Così tra le cime delle Madonie, alcuni adolescenti “speciali” crescevano in fretta, apprendendo velocemente. I piccoli “geni” studiavano inglese e francese con insegnanti madrelingua, c’era un laboratorio di chimica ed un altro musicale: fu creata anche una piccola orchestrina che suonava durante i matrimoni celebrati nel villaggio.
Purtroppo poi il progetto di perse, non fu possibile mantenere quelle spese a lungo ma gli studenti divennero grandi personalità nella società acquisendo titoli, lauree e posizioni lavorative di spicco che diedero lustro al sacerdote e riconoscenza per aver creduto in loro.
Già da un paio di anni Don Calogero aveva lasciato Petralia e abitava a Palermo con i nipoti e le sorelle. Purtroppo questa mattina, all’età di 96 anni lascia per sempre i suoi concittadini e tutti coloro che lo hanno amato, stimato e ricordato in questi anni come sacerdote petralese, un’istituzione.
Una personalità profonda e sensibile la sua, era anche poeta meditativo ed introspettivo. Nelle sue metafore, spiccava l’anima buona e devota a Dio, grata alla bellezza della vita.
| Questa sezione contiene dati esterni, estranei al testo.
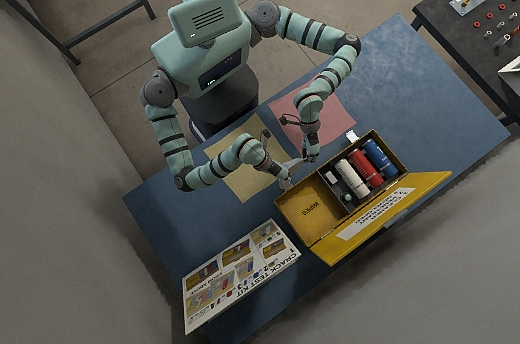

Lo si ricorda negli ultimi tempi camminare con un bastone che gli fu portato dall’ Egitto che evocava Mosè. In lui sempre quel sorriso sereno, gentile, una mente lucida e fresca che non gli faceva trasparire l’età.
Amava le feste patronali, l’allestimento del Sepolcro del giovedì Santo; quando gli impegni parrocchiali glielo consentivano, curava lui stesso le preparazioni alla Cresima dando i suoi messaggi di fede, si prodigava in
tutto ciò che ha identificato Soprana, a cui era sempre legatissimo e faceva ritorno quando gli era possibile. Ricordava ricordava e aveva presenti tutti i petralesi a cui mandava i saluti alla e alla comunità. I suoi auguri nelle feste solenni e festività non sono mai mancati. Il suo pensiero è stato sempre vicino in varie occasioni ed eventi particolari fino all’ultimo.
Certamente una grande perdita , ma il suo ricordo sarà eterno e perpetuato a quelle nuove generazioni che non lo conosceranno, ma che lo ritrarranno come quel bravo sacerdote che aveva tanti sogni e credeva in Petralia, in questo suo caro paese, nel suo sviluppo e nella sua rinascita.
Ci lascia la sua piccola eredità racchiusa in questa frase: “Non è difficile indicare a se stessi un percorso nuovo senza correre il rischio di sbagliare”.